Trust Me Please.

Trust Me Please.
Kedatangan Gita dan Anis.



Ratu kini berada di ruang perawatan kakeknya duduk di kursi yang berada di tepi tempat tidur pasien, sementara papa Sofyan dan yang lainnya masih menunggu di luar.


Di tatapnya wajah lemah kakeknya dengan tatapan sendu.


"Bagaimana perasaan kakek?? Apa ada yang sakit??." dengan lembut Ratu bertanya.


Pria yang tak lagi muda tersebut tampak mengulum senyum lemah di bibirnya yang masih tampak sedikit pucat. "Tidak ada cucu kakek sayang, hanya saja tenggorokan kakek terasa kering." dengan suara lemah pria tua itu berujar.


Di usapnya rambut kakeknya yang telah memutih akibat termakan usia dengan lembut. "Kakek sabar dulu ya !!! Karena untuk sementara waktu Dokter belum mengizinkan kakek untuk makan atau pun minum." meskipun tidak tega melihat kakeknya yang mengeluh haus namun Ratu juga tidak bisa melanggar larangan dari Sintia, selaku dokter yang saat ini bertugas menangani kakeknya.


Kakeknya hanya mengangguk saja.


Berhubung kedua orang tua serta abangnya juga ingin mengunjungi kakeknya, Ratu lantas pamit meninggalkan kamar perawatan itu.


Melihat Ratu yang baru saja keluar dari ruangan tersebut papa Sofyan lantas beranjak masuk bersama sang istri.


"Bagaimana dengan kakek??." tanya Alan. pria itu membiarkan kedua orang tuanya yang lebih dulu masuk untuk melihat kondisi kakeknya sebelum kemudian dirinya Setelahnya.


Ratu menghela napas. "Kakek merasa kehausan tapi dokter belum mengizinkannya untuk minum untuk sementara waktu." jawab Ratu apa adanya.


Kedua alis Alan tampak saling bertaut satu sama lain. "Kenapa bisa begitu??." tanyanya dengan wajah bingung. Sebagai masyarakat awam yang tidak berkecimpung di dunia kesehatan tentunya larangan tersebut di luar pengetahuan Alan.


"Hal itu untuk mencegah sesuatu yang tidak diinginkan terjadi pada pasien pasca operasi." timpal Toni.

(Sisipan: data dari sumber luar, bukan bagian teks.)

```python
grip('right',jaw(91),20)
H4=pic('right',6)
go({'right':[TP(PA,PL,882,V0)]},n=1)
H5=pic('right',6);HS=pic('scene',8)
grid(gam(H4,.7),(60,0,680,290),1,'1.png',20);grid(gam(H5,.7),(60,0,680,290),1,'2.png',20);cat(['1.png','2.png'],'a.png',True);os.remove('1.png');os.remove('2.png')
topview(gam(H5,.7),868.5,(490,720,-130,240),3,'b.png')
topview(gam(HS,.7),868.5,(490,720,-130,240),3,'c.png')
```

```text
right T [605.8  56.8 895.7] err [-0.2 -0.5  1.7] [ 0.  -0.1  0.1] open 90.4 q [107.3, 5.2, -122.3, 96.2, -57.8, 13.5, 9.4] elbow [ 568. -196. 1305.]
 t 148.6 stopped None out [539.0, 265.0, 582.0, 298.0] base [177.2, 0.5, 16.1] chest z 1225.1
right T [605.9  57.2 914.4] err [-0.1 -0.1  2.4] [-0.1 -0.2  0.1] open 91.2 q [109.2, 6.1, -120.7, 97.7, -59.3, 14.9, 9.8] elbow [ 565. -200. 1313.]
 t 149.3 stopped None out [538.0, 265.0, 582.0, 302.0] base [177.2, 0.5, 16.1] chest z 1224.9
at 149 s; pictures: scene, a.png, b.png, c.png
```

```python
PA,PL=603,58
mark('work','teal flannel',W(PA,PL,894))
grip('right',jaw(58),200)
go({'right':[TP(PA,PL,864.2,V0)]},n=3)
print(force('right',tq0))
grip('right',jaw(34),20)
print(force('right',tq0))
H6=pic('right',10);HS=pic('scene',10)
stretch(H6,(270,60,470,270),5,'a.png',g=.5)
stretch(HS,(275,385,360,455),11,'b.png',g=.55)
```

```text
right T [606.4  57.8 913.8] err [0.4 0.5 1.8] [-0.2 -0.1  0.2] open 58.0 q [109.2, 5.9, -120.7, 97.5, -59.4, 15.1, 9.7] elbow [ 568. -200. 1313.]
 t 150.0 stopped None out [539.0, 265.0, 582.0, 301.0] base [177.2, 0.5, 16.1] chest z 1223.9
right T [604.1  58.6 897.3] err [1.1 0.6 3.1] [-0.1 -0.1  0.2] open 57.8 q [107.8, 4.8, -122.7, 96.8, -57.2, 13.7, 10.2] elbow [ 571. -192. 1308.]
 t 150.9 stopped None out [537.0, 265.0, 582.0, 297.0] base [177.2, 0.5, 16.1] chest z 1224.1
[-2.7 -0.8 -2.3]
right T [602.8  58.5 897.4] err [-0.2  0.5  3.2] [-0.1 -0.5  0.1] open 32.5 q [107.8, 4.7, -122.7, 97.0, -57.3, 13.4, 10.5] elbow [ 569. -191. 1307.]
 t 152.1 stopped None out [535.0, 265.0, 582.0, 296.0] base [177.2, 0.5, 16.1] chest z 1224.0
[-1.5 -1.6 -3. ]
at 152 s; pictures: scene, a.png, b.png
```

Meskipun bukan spesial bedah namun sedikit banyaknya sebagai seorang dokter, Toni paham akan tujuan dari larangan tersebut.


Perhatian Ratu, Toni dan juga Alan beralih ke sumber suara ketika mendengar pantofel yang saling beradu di lantai mengarah ke mereka.


"Selamat sore, saya hanya ingin menyampaikan kepada keluarga jika sebentar lagi tuan Harka akan segera di pindahkan ke ruang perawatan." terang Sintia. melihat kondisi pasien yang terbilang cukup baik, maka pasien akan segera di pindahkan dari ruang perawatan pasca operasi ke ruang perawatan umum yang berkelas VVIP sesuai dengan permintaan dari papa Sofyan sebelumnya.


"Baik, dokter Sintia." Ratu mewakili keluarga untuk menjawab.


Sintia mengulas senyum di wajah cantiknya. "Baiklah kalau begitu saya permisi dulu." Sintia lantas berbalik hendak kembali ke ruangan staf dokter.


Namun baru beberapa langkah, ia kembali menghentikan langkahnya ketika mendengar suara bariton milik seseorang.


"Thank you." tiada angin tiada hujan tiba-tiba Alan mengucapkan terima kasih pada Sintia.


"Thank you for saving my grandpa." Alan memperjelas kalimatnya sehingga membuat Ratu tampak mengulum senyum mendengarnya.


Tidak ingin dianggap tidak sopan apalagi tidak profesional Sintia lantas berbalik badan menghadap ke arah seorang pria yang baru saja berujar padanya.


"Tidak perlu berterima kasih karena itu sudah menjadi kewajiban Saya sebagai seorang dokter. Sekaligus membuktikan kepada seseorang, jika selama ini saya menggunakan kedua mata saya dengan baik." jawab Sintia sengaja memberi tekanan pada kalimat terakhirnya.


"Kalau begitu saya permisi.". Lanjut tutur Sintia dengan nada ramah sebelum benar benar berlalu.


Alan yang merasa tersindir dengan kalimat terakhir dari Sintia, tampak mengelus tengkuknya.


**


Di waktu yang sama.


Demi menjenguk sahabatnya, Gita bahkan rela meninggalkan baby Kay bersama dengan suaminya, Hantara. Begitu juga dengan Anis, gadis itu bahkan sengaja mencari cari alasan agar mendapat izin cuti.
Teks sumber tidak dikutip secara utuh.